Shirley Manson on Garbage’s ‘Adult’ New LP, Why Music Industry Scares Her
When Garbage reunited in 2012 following a seven-year hiatus, the band returned with new outlook on how to make music together. They released Not Your Kind of People only to return home and immediately begin working on its follow-up. After a slight delay due to drummer Butch Vig’s work with the Foo Fighters and a tour that celebrated the 20th anniversary of the band’s debut album, Garbage is finally readying Strange Little Birds, out June 10th via their own imprint Stunvolume. Singer Shirley Manson spoke with Rolling Stone about the band’s preparation for their sixth LP, what pulled them apart after Bleed Like Me in 2005 and how they mended the tension.
Since this album comes right after a retrospective tour celebrating your debut, did that tour and going back to where Garbage began affect the creation of Strange Little Birds?
Actually, the entire record was written before we went out on tour for the retrospective, so it didn’t really have much bearing on the new record, if the truth be told. We just came home to mix it and master it [after the tour]. It’s terribly unromantic of me to say so, but I don’t think it really played a role in what we were doing now, which I think is probably for the best. I believe that as a creative person, or a creative group, you really shouldn’t spend much time looking back and trying to chase a zeitgeist. I think that’s a really dangerous mindset to have.
When did you actually start writing these songs?

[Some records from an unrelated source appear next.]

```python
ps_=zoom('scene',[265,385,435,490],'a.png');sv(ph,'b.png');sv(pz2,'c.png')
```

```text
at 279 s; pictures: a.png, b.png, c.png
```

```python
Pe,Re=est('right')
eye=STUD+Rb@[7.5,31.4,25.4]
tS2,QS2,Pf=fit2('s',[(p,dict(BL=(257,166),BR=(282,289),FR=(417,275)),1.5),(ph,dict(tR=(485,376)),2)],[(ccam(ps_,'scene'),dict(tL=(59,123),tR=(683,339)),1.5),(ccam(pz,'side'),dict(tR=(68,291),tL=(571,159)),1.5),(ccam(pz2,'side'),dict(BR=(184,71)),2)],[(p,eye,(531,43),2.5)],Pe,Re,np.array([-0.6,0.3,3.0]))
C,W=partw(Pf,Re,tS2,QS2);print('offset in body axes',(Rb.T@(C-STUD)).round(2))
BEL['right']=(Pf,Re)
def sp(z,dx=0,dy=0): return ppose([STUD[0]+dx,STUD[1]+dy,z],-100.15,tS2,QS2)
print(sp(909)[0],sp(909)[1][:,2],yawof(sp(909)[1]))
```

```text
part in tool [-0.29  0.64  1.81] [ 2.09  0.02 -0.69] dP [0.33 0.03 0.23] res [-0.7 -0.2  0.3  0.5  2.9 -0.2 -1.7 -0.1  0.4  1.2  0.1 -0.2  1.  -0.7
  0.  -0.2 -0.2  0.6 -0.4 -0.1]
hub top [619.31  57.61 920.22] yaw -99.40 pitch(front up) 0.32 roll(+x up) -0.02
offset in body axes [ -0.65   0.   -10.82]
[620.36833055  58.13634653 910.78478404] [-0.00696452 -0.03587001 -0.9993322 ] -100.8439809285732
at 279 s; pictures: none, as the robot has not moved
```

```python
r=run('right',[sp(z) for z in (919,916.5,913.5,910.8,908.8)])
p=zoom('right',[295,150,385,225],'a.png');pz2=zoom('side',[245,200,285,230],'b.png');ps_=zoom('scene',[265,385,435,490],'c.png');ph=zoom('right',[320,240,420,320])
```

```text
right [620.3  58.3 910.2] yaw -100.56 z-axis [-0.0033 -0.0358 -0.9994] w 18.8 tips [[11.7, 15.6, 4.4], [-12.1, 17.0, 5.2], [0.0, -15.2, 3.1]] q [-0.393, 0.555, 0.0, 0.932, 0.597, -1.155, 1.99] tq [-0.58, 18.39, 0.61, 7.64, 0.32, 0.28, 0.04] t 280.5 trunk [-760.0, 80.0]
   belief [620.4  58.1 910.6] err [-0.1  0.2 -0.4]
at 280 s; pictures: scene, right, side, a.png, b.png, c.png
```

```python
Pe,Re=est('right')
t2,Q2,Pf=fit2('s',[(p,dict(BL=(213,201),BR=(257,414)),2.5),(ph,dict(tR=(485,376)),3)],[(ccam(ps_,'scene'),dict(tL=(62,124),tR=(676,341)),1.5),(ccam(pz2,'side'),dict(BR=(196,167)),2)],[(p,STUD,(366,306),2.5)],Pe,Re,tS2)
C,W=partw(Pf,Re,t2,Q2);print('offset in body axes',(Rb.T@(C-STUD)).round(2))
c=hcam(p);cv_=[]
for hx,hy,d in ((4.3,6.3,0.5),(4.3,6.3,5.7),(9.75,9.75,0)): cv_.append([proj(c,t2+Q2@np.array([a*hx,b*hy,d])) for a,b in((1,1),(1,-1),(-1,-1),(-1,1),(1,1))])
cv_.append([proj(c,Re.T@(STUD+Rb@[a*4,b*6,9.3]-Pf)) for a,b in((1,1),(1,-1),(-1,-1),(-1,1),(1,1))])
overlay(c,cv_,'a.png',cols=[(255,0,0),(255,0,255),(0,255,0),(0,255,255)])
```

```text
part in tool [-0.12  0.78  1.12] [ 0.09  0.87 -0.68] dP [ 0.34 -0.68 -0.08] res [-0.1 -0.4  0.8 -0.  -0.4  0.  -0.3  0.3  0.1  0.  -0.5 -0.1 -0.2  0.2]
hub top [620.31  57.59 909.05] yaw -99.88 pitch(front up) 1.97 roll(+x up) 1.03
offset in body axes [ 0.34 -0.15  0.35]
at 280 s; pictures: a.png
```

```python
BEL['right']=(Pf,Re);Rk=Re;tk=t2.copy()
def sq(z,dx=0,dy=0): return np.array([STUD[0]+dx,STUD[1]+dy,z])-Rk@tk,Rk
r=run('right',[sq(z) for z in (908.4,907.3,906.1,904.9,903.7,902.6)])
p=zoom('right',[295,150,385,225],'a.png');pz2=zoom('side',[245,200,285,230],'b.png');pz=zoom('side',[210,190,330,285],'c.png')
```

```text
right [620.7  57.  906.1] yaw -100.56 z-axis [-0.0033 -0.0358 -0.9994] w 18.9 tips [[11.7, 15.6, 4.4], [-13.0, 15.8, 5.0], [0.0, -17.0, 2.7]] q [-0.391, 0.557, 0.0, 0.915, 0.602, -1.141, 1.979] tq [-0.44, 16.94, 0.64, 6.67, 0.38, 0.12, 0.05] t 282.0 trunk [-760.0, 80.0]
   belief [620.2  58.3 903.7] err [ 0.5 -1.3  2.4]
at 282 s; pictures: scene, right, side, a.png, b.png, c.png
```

We’d been touring our last studio record, Not Your Kind of People, and we were really surprised by the response that we had when we came out with a new record after seven years away [following Bleed Like Me]. We really didn’t expect the reception that we enjoyed at all. It buoyed us up, if the truth be told. It gave us a lot of confidence, and we were excited to go straight back into the studio once we got back off tour. But Butch [Vig], our drummer, had a record to complete with the Foo Fighters, so we had to wait longer than we would have liked until he was ready. We basically started writing almost immediately coming off tour.
We have a funny way of working now because one of the reasons why we took a hiatus was we’d really gotten to a point where we weren’t getting along that well. I think one of the reasons for that was we had these historically intense, ridiculously long studio sessions, for want of a better word, that just went on and on and on, basically for years [laughs]. It drove me fucking out of my mind.
So now we have really short, concise two-week breaks where we go in, we work in the studio, and then we take two weeks to a month off, and then we go back at it. That seems to work really well for everybody. We’ve developed a really harmonious working relationship again, which is really lovely to have, because we always got along really well as people. So it was great to be able to readjust that balance in the studio.